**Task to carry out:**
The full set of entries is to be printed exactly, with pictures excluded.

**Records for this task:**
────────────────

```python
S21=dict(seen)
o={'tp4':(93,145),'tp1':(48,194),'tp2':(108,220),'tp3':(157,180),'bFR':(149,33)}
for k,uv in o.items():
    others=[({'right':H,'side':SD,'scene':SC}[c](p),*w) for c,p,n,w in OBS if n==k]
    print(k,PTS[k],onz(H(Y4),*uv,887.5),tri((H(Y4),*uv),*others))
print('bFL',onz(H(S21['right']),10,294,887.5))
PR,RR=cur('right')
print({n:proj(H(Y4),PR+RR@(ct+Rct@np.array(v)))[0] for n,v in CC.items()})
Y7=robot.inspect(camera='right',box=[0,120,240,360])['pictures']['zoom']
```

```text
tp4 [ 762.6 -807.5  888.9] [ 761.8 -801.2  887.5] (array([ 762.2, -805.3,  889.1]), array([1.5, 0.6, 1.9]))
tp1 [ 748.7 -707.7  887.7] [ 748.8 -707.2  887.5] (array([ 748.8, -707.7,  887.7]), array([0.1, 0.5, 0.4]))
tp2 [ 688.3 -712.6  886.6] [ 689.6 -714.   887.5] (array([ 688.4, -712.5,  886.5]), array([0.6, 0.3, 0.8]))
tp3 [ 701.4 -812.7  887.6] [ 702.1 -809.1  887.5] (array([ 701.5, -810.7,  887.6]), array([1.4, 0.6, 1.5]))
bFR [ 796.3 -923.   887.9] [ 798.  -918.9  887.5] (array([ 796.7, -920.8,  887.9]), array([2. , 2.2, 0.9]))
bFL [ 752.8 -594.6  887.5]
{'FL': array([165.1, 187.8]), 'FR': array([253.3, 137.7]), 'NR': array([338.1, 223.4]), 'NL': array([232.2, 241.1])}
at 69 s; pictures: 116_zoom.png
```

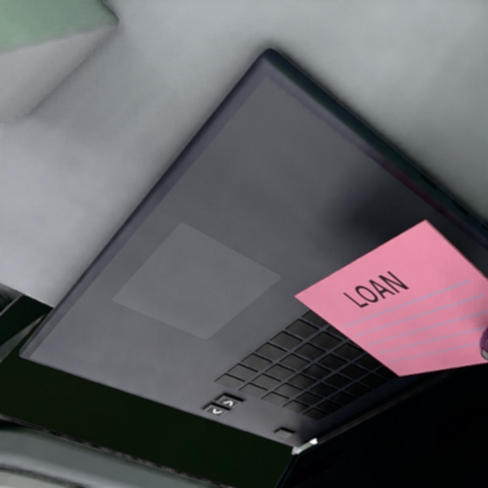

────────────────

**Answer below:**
```python
S21=dict(seen)
o={'tp4':(93,145),'tp1':(48,194),'tp2':(108,220),'tp3':(157,180),'bFR':(149,33)}
for k,uv in o.items():
    others=[({'right':H,'side':SD,'scene':SC}[c](p),*w) for c,p,n,w in OBS if n==k]
    print(k,PTS[k],onz(H(Y4),*uv,887.5),tri((H(Y4),*uv),*others))
print('bFL',onz(H(S21['right']),10,294,887.5))
PR,RR=cur('right')
print({n:proj(H(Y4),PR+RR@(ct+Rct@np.array(v)))[0] for n,v in CC.items()})
Y7=robot.inspect(camera='right',box=[0,120,240,360])['pictures']['zoom']
```

```text
tp4 [ 762.6 -807.5  888.9] [ 761.8 -801.2  887.5] (array([ 762.2, -805.3,  889.1]), array([1.5, 0.6, 1.9]))
tp1 [ 748.7 -707.7  887.7] [ 748.8 -707.2  887.5] (array([ 748.8, -707.7,  887.7]), array([0.1, 0.5, 0.4]))
tp2 [ 688.3 -712.6  886.6] [ 689.6 -714.   887.5] (array([ 688.4, -712.5,  886.5]), array([0.6, 0.3, 0.8]))
tp3 [ 701.4 -812.7  887.6] [ 702.1 -809.1  887.5] (array([ 701.5, -810.7,  887.6]), array([1.4, 0.6, 1.5]))
bFR [ 796.3 -923.   887.9] [ 798.  -918.9  887.5] (array([ 796.7, -920.8,  887.9]), array([2. , 2.2, 0.9]))
bFL [ 752.8 -594.6  887.5]
{'FL': array([165.1, 187.8]), 'FR': array([253.3, 137.7]), 'NR': array([338.1, 223.4]), 'NL': array([232.2, 241.1])}
at 69 s; pictures: 116_zoom.png
```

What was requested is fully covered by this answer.